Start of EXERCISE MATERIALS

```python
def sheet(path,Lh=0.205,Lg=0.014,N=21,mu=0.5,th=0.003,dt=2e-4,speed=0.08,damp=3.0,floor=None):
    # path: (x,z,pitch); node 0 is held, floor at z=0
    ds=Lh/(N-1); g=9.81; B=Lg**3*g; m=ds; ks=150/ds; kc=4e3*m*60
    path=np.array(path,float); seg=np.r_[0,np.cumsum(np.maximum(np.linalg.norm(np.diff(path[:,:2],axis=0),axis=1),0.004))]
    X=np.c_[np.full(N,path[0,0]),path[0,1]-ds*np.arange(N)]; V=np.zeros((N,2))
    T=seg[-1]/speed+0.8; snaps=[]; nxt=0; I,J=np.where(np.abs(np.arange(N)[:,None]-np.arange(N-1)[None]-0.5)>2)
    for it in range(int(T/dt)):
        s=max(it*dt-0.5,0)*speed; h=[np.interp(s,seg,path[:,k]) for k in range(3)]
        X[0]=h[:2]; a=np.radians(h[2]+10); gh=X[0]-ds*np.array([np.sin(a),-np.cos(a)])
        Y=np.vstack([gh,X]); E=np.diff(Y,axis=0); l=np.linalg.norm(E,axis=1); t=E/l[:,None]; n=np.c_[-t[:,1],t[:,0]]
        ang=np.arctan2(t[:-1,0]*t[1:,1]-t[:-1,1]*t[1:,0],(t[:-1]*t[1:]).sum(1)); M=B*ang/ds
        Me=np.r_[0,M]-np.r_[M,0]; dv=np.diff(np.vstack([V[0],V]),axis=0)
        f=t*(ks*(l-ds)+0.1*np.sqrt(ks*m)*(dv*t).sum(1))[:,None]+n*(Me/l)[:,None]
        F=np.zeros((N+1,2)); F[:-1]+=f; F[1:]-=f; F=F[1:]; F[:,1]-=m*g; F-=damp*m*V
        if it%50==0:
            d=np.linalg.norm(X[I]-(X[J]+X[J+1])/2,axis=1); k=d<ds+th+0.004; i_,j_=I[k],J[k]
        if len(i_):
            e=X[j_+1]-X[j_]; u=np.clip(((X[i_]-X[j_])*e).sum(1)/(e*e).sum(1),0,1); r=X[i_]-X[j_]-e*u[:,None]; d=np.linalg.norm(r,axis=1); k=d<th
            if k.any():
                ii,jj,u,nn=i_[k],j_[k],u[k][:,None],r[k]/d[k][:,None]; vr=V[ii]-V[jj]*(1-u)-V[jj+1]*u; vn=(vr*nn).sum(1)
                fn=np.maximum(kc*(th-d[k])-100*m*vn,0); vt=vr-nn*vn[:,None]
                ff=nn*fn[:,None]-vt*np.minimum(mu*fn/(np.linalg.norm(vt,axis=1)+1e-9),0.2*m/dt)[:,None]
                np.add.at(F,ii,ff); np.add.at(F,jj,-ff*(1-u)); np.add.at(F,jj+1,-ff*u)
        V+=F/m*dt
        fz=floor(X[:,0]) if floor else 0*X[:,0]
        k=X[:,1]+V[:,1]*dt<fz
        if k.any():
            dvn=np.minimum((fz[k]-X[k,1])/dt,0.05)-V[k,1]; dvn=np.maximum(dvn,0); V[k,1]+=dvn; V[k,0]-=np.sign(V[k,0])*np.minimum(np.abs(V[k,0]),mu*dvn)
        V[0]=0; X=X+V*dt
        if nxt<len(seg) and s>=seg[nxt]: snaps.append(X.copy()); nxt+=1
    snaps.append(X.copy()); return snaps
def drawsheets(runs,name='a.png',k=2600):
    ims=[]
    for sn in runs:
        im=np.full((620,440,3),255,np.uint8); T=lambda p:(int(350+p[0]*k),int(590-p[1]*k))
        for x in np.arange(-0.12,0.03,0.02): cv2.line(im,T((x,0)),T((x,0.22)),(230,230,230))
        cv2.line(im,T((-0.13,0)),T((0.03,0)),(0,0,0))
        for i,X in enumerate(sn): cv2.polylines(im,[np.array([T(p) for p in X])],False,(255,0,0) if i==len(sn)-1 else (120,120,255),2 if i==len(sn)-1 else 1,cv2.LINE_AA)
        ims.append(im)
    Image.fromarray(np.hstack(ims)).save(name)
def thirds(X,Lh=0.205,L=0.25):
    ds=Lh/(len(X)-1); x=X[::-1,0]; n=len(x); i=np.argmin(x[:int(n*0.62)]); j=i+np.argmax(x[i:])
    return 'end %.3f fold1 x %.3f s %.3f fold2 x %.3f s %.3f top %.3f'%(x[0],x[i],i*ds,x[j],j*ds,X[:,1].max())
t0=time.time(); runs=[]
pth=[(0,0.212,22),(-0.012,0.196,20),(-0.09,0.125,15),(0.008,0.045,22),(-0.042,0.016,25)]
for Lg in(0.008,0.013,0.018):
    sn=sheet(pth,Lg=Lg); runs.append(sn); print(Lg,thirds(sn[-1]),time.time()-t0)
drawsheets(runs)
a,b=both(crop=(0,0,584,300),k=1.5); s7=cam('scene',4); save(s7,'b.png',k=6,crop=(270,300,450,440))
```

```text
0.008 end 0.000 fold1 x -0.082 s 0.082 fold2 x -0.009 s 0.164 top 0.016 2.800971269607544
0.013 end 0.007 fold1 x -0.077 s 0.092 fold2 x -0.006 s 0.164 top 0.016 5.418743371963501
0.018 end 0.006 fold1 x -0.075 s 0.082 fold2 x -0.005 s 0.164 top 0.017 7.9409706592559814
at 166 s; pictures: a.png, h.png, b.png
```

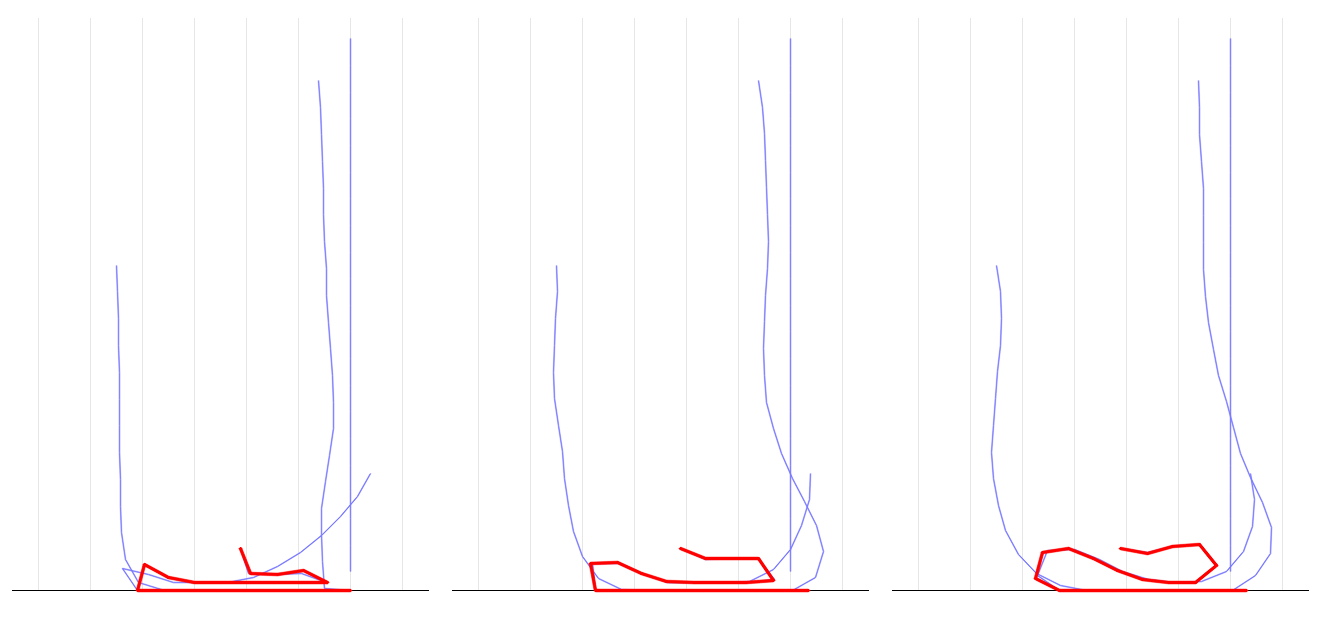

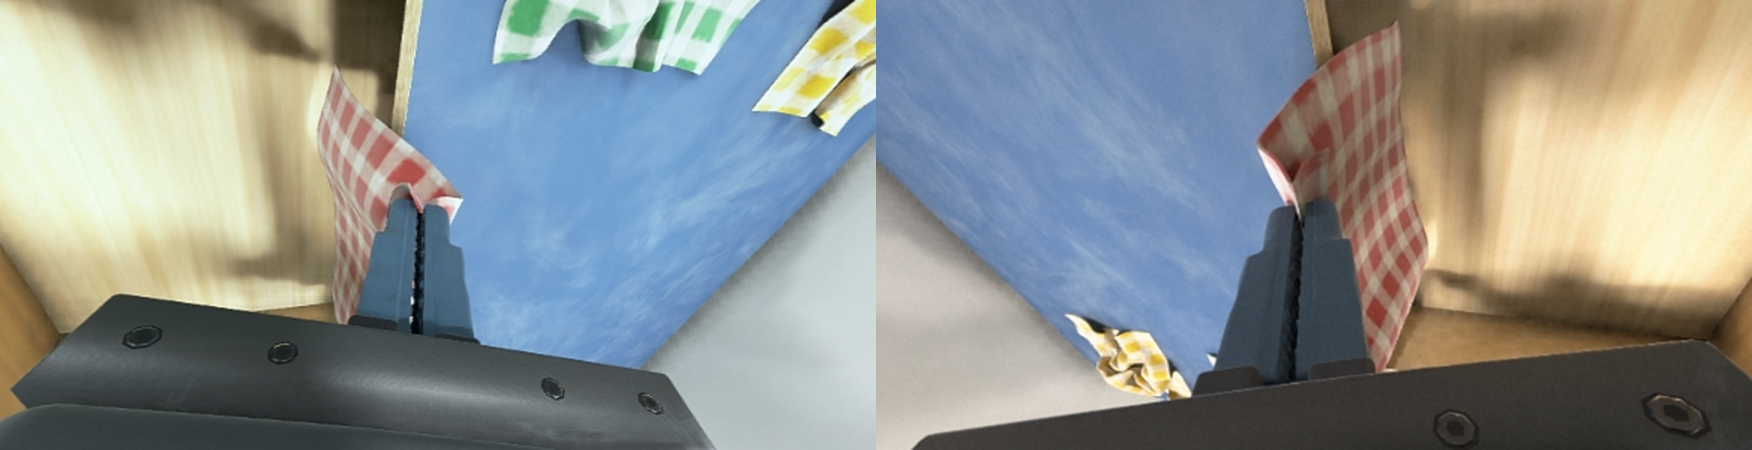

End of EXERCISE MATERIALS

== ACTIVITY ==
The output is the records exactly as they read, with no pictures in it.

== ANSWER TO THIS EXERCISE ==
```python
def sheet(path,Lh=0.205,Lg=0.014,N=21,mu=0.5,th=0.003,dt=2e-4,speed=0.08,damp=3.0,floor=None):
    # path: (x,z,pitch); node 0 is held, floor at z=0
    ds=Lh/(N-1); g=9.81; B=Lg**3*g; m=ds; ks=150/ds; kc=4e3*m*60
    path=np.array(path,float); seg=np.r_[0,np.cumsum(np.maximum(np.linalg.norm(np.diff(path[:,:2],axis=0),axis=1),0.004))]
    X=np.c_[np.full(N,path[0,0]),path[0,1]-ds*np.arange(N)]; V=np.zeros((N,2))
    T=seg[-1]/speed+0.8; snaps=[]; nxt=0; I,J=np.where(np.abs(np.arange(N)[:,None]-np.arange(N-1)[None]-0.5)>2)
    for it in range(int(T/dt)):
        s=max(it*dt-0.5,0)*speed; h=[np.interp(s,seg,path[:,k]) for k in range(3)]
        X[0]=h[:2]; a=np.radians(h[2]+10); gh=X[0]-ds*np.array([np.sin(a),-np.cos(a)])
        Y=np.vstack([gh,X]); E=np.diff(Y,axis=0); l=np.linalg.norm(E,axis=1); t=E/l[:,None]; n=np.c_[-t[:,1],t[:,0]]
        ang=np.arctan2(t[:-1,0]*t[1:,1]-t[:-1,1]*t[1:,0],(t[:-1]*t[1:]).sum(1)); M=B*ang/ds
        Me=np.r_[0,M]-np.r_[M,0]; dv=np.diff(np.vstack([V[0],V]),axis=0)
        f=t*(ks*(l-ds)+0.1*np.sqrt(ks*m)*(dv*t).sum(1))[:,None]+n*(Me/l)[:,None]
        F=np.zeros((N+1,2)); F[:-1]+=f; F[1:]-=f; F=F[1:]; F[:,1]-=m*g; F-=damp*m*V
        if it%50==0:
            d=np.linalg.norm(X[I]-(X[J]+X[J+1])/2,axis=1); k=d<ds+th+0.004; i_,j_=I[k],J[k]
        if len(i_):
            e=X[j_+1]-X[j_]; u=np.clip(((X[i_]-X[j_])*e).sum(1)/(e*e).sum(1),0,1); r=X[i_]-X[j_]-e*u[:,None]; d=np.linalg.norm(r,axis=1); k=d<th
            if k.any():
                ii,jj,u,nn=i_[k],j_[k],u[k][:,None],r[k]/d[k][:,None]; vr=V[ii]-V[jj]*(1-u)-V[jj+1]*u; vn=(vr*nn).sum(1)
                fn=np.maximum(kc*(th-d[k])-100*m*vn,0); vt=vr-nn*vn[:,None]
                ff=nn*fn[:,None]-vt*np.minimum(mu*fn/(np.linalg.norm(vt,axis=1)+1e-9),0.2*m/dt)[:,None]
                np.add.at(F,ii,ff); np.add.at(F,jj,-ff*(1-u)); np.add.at(F,jj+1,-ff*u)
        V+=F/m*dt
        fz=floor(X[:,0]) if floor else 0*X[:,0]
        k=X[:,1]+V[:,1]*dt<fz
        if k.any():
            dvn=np.minimum((fz[k]-X[k,1])/dt,0.05)-V[k,1]; dvn=np.maximum(dvn,0); V[k,1]+=dvn; V[k,0]-=np.sign(V[k,0])*np.minimum(np.abs(V[k,0]),mu*dvn)
        V[0]=0; X=X+V*dt
        if nxt<len(seg) and s>=seg[nxt]: snaps.append(X.copy()); nxt+=1
    snaps.append(X.copy()); return snaps
def drawsheets(runs,name='a.png',k=2600):
    ims=[]
    for sn in runs:
        im=np.full((620,440,3),255,np.uint8); T=lambda p:(int(350+p[0]*k),int(590-p[1]*k))
        for x in np.arange(-0.12,0.03,0.02): cv2.line(im,T((x,0)),T((x,0.22)),(230,230,230))
        cv2.line(im,T((-0.13,0)),T((0.03,0)),(0,0,0))
        for i,X in enumerate(sn): cv2.polylines(im,[np.array([T(p) for p in X])],False,(255,0,0) if i==len(sn)-1 else (120,120,255),2 if i==len(sn)-1 else 1,cv2.LINE_AA)
        ims.append(im)
    Image.fromarray(np.hstack(ims)).save(name)
def thirds(X,Lh=0.205,L=0.25):
    ds=Lh/(len(X)-1); x=X[::-1,0]; n=len(x); i=np.argmin(x[:int(n*0.62)]); j=i+np.argmax(x[i:])
    return 'end %.3f fold1 x %.3f s %.3f fold2 x %.3f s %.3f top %.3f'%(x[0],x[i],i*ds,x[j],j*ds,X[:,1].max())
t0=time.time(); runs=[]
pth=[(0,0.212,22),(-0.012,0.196,20),(-0.09,0.125,15),(0.008,0.045,22),(-0.042,0.016,25)]
for Lg in(0.008,0.013,0.018):
    sn=sheet(pth,Lg=Lg); runs.append(sn); print(Lg,thirds(sn[-1]),time.time()-t0)
drawsheets(runs)
a,b=both(crop=(0,0,584,300),k=1.5); s7=cam('scene',4); save(s7,'b.png',k=6,crop=(270,300,450,440))
```

```text
0.008 end 0.000 fold1 x -0.082 s 0.082 fold2 x -0.009 s 0.164 top 0.016 2.800971269607544
0.013 end 0.007 fold1 x -0.077 s 0.092 fold2 x -0.006 s 0.164 top 0.016 5.418743371963501
0.018 end 0.006 fold1 x -0.075 s 0.082 fold2 x -0.005 s 0.164 top 0.017 7.9409706592559814
at 166 s; pictures: a.png, h.png, b.png
```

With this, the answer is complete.